Your con-call invitation isn’t as enticing as you think

I enjoy talking shop, but not so much when I first need to call a toll-free number, punch in a four-to-six-digit code, press the pound key, speak my name after the beep and be dumped into a cybernetic void in which I must wait to hear the sound of another human voice.

Con-call invite from OutlookNo, I’m not a fan of conference calls. Part of that is a common rationale–they allow a PR minder to be on the line and make sure nobody says anything too compromising–but, really, most of it is the exasperating user experience.
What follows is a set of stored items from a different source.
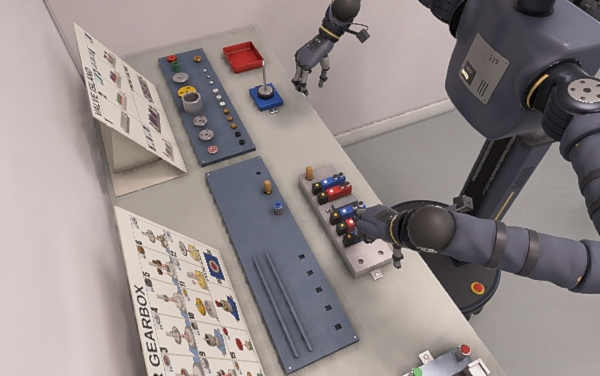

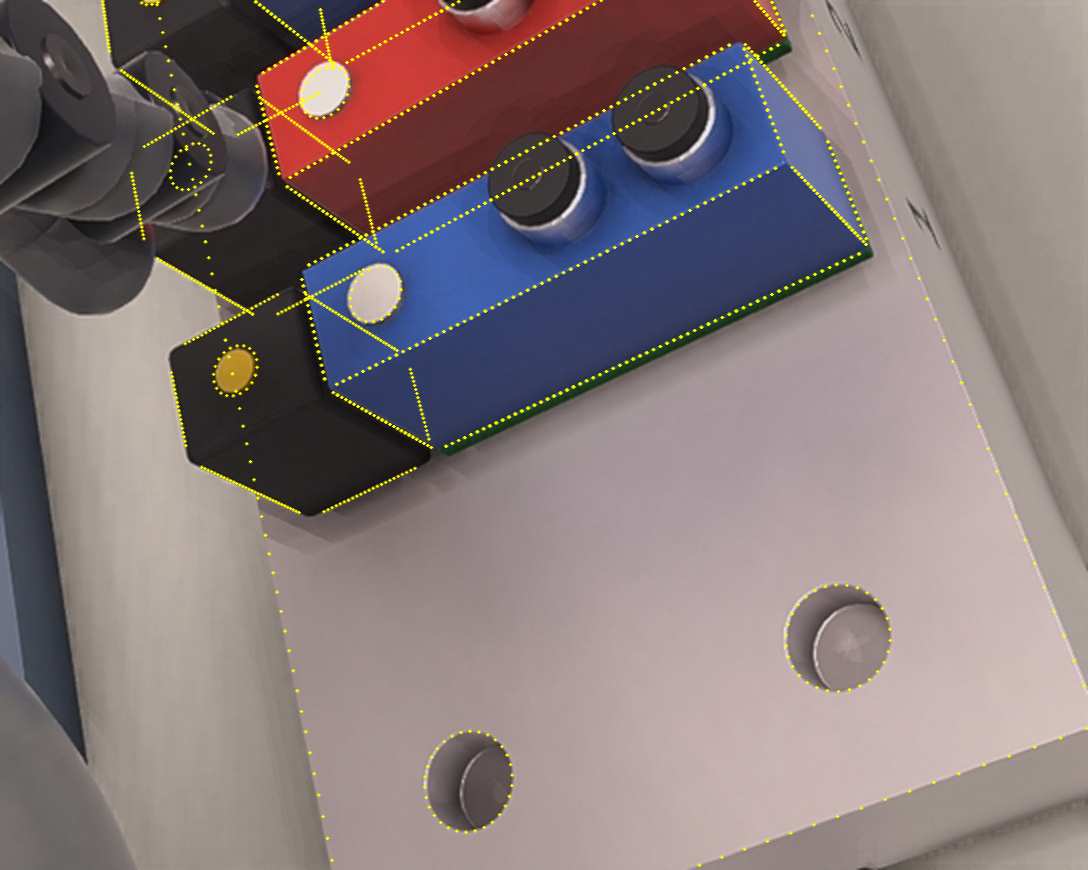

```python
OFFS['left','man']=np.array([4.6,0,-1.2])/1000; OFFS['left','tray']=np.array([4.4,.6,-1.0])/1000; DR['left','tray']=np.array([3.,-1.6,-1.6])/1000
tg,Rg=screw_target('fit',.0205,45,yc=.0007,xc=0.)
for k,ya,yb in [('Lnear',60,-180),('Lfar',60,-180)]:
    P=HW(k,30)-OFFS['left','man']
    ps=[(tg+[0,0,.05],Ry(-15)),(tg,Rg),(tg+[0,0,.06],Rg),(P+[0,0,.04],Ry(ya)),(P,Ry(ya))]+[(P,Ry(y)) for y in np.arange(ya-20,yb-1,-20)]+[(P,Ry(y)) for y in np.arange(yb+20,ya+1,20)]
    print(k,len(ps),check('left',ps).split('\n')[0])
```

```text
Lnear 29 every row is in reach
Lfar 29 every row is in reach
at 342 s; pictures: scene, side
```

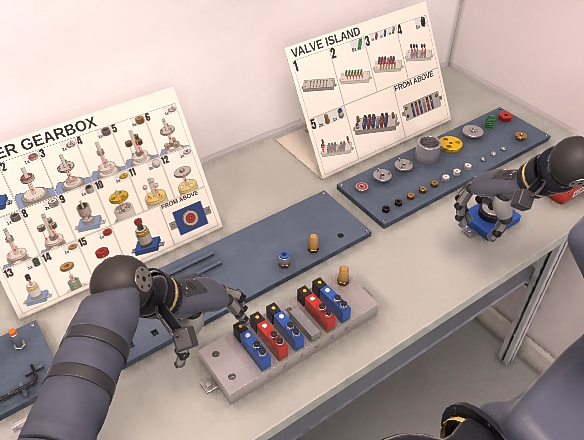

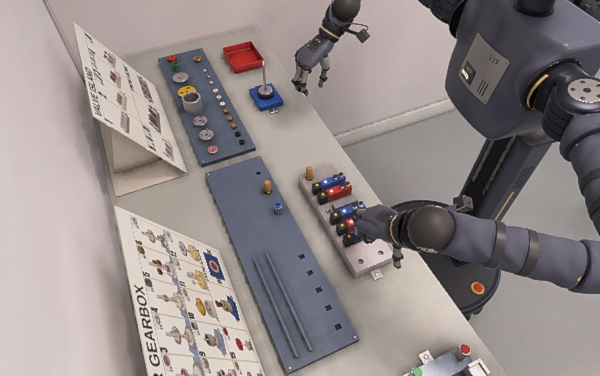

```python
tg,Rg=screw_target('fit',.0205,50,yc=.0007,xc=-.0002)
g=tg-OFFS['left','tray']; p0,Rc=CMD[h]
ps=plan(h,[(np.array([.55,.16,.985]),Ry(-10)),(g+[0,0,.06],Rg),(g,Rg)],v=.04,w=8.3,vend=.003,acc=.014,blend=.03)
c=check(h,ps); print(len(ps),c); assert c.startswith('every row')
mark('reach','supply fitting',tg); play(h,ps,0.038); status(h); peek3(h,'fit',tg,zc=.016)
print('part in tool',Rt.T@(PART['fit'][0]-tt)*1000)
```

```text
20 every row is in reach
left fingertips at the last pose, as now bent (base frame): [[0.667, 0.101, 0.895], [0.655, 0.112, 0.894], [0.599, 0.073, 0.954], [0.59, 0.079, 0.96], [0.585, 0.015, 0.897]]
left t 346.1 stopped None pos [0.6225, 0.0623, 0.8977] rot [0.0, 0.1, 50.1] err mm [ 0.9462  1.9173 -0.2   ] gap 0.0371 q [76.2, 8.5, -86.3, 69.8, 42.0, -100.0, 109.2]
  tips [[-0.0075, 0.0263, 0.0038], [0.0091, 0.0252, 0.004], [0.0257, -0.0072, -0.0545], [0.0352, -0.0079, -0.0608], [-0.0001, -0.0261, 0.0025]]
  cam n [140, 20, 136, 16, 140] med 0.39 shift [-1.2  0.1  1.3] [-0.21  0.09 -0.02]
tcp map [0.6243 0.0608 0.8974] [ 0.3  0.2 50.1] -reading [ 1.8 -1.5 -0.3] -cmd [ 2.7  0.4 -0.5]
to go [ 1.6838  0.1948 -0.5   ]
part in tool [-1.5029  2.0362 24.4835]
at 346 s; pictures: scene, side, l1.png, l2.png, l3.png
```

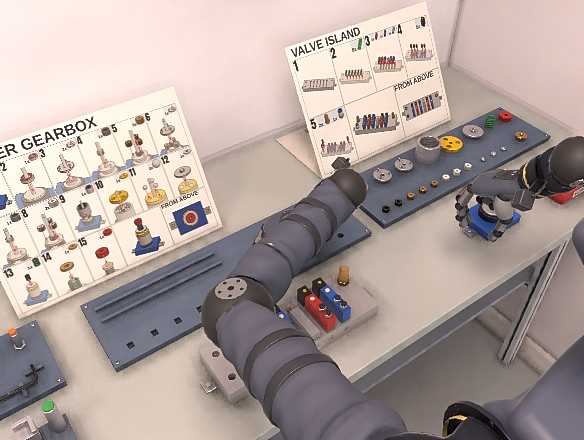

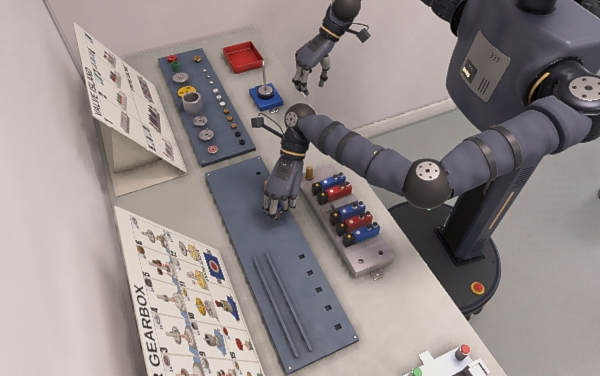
That starts with the con-call invitation, which inexorably arrives on my Mac as a blank e-mail consisting only of a “Mail Attachment.ics” file. OS X’s Quick Look won’t reveal its contents, so I must open it in Calendar to see that it contains the number, con-call code and time that should have been in the e-mail itself.

Make me open another program to see what you’re talking about in your e-mail? No.

To judge from the headers of these messages, this is a Microsoft Outlook-transmitted social disease–sending a calendar invitation from inside that sprawling program must not offer the sender any hint of how it will be displayed to a recipient. In my case, it’s badly: Not only does Mail for OS X throw up its hands, the Gmail app for Android doesn’t even show this file.

(And yet Mail for iOS displays a nifty calendar widget for those invitation messages. Apple’s inability to keep its desktop mail client at feature parity with its mobile mail client is a subject for a future rant.)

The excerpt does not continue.